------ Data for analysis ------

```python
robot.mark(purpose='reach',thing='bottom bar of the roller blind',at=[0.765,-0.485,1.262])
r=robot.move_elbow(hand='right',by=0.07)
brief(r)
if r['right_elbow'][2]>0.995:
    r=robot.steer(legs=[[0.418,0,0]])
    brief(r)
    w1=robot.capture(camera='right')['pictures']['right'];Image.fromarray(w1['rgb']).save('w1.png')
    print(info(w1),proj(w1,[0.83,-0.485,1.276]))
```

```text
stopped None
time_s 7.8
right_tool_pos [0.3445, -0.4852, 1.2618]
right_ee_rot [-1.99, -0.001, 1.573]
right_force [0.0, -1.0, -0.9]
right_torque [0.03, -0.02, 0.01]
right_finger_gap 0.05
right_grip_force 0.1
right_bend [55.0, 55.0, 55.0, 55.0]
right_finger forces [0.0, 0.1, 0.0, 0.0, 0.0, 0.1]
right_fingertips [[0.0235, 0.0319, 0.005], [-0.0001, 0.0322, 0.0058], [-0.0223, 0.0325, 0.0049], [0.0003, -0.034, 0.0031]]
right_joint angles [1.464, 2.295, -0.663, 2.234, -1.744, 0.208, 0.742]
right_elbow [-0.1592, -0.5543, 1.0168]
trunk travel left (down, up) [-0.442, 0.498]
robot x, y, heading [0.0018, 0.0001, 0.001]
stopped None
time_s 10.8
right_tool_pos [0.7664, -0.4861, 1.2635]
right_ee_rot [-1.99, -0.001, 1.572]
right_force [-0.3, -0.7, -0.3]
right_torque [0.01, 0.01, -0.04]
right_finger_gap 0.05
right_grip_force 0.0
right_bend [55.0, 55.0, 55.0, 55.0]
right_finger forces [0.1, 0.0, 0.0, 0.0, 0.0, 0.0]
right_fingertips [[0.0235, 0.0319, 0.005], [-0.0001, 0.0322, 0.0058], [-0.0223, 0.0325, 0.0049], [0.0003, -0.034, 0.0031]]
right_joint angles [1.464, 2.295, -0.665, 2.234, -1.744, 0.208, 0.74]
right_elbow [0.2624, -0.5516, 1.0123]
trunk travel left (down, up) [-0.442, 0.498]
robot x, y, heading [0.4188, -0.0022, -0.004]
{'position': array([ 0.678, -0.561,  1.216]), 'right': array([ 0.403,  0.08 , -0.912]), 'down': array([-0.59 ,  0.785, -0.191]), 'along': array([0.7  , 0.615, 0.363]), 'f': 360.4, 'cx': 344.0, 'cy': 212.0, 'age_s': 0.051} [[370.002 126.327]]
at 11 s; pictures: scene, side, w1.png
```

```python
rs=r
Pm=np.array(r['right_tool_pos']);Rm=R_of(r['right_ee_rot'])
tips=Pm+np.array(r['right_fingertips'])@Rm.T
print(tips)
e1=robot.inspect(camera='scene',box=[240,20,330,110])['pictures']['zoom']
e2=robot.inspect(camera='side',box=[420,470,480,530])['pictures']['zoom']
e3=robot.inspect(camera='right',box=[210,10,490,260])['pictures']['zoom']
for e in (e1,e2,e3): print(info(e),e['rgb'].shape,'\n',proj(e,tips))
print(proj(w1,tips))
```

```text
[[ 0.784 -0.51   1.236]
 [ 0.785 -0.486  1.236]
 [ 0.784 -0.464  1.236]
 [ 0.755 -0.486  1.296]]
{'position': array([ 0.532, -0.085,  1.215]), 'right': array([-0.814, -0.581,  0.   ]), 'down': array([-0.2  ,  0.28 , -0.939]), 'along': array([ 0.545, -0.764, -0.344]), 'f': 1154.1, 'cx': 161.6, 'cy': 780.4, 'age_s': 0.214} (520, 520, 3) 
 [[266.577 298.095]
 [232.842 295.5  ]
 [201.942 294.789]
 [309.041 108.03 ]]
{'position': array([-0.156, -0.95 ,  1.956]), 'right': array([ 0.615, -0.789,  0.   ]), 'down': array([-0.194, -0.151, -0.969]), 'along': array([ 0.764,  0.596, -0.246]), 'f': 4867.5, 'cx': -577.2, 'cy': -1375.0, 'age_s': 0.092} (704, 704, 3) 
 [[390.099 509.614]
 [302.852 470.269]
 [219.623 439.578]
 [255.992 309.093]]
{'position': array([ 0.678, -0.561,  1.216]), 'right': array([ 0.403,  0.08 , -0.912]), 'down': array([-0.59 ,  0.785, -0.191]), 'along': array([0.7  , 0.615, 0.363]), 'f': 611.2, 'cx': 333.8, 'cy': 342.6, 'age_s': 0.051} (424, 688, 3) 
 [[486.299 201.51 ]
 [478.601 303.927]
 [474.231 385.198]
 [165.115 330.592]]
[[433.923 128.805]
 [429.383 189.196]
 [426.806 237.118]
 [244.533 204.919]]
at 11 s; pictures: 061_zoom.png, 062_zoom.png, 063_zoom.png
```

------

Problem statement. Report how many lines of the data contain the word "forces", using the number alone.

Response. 2